We tested all the models in three standard ways: zero-shot, one-shot, and five-shot. In the zero-shot condition, models received only the task description and input text, testing their generalization without exposure to examples. In the one-shot and five-shot settings, prompts additionally included one or five representative input–output exemplars drawn from the training split of each dataset. The same exemplars were used across all models and kept fixed throughout the study to eliminate bias from exemplar selection.

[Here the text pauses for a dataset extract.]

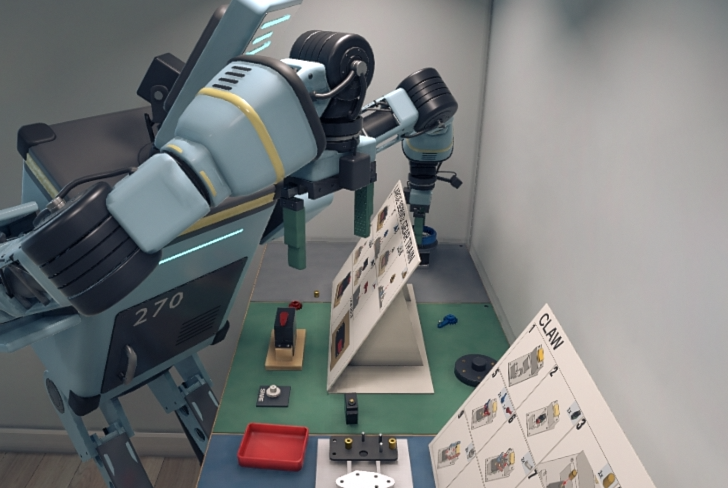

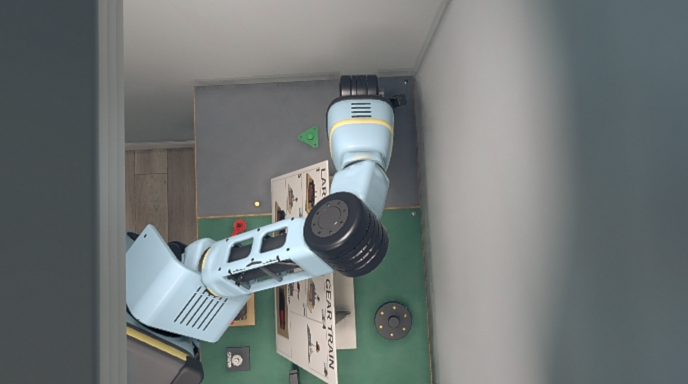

This design isolates performance differences attributable to model reasoning and alignment rather than prompt variability.
For selected QA datasets that contained explicit subtype annotations (e.g., clinical reasoning type, question modality, or content domain), we further performed subject-level error and accuracy analyses. Each question instance was categorized by its underlying subtype (e.g., anatomy, diagnosis, pharmacology, image-based reasoning), enabling fine-grained comparison of GPT-5 and GPT-4o across reasoning dimensions. These analyses offered further clarity regarding the areas of most significant model enhancement and the biomedical knowledge categories that continued to pose difficulties.
The experimental setup overall replicates and builds upon the protocol set up in the last benchmark, ensuring that task definitions, decoding parameters, and evaluation metrics are all consistent. This unified framework establishes a controlled environment for comparing large language models across various biomedical NLP tasks. It also systematically combines measurements of accuracy, latency, and cost so that cross-model evaluation is clear and repeatable.
Human evaluation of model explanations
To quantitatively assess the interpretability and reliability of LLM reasoning, a human evaluation study was conducted using a blind, cross-model design. Four medical experts were divided into two groups, each independently evaluating a distinct subset of 99 mispredicted items sampled from nine biomedical QA datasets. Each item consisted of the original question, the gold-standard answer, and the generated answers from both models, accompanied by brief self-explanations. To ensure unbiased assessment, model identities (GPT-5 vs. GPT-4o) were randomly masked as Model A or Model B for each sample following standard blind review protocols.
Experts rated the logical coherence of each explanation on a 5-point Likert scale (1 = illogical, 5 = highly coherent) and categorized each model’s error type as Hallucination, Reasoning error, or Misunderstanding of the question, a typology commonly used in LLM error-diagnostic frameworks. Additionally, raters judged the comparative correctness between the two models on a 5-point scale (1 = Model A is much closer to correct, 3 = equal, 5 = Model B is much closer).
Each sample was independently scored by two experts to enable reliability estimation. Inter-rater reliability for continuous logic-coherence ratings was quantified using a two-way mixed-effects ICC(3, k) model^51^, while categorical agreement for error-type and comparative-correctness judgments was assessed via Cohen’s κ^52^. Descriptive statistics (mean ± SD) were computed for each metric. To examine model-level differences, a two-way ANOVA was applied to logic-score data. Finally, inter-model variation in error-type distributions was evaluated using a Chi-square test of independence.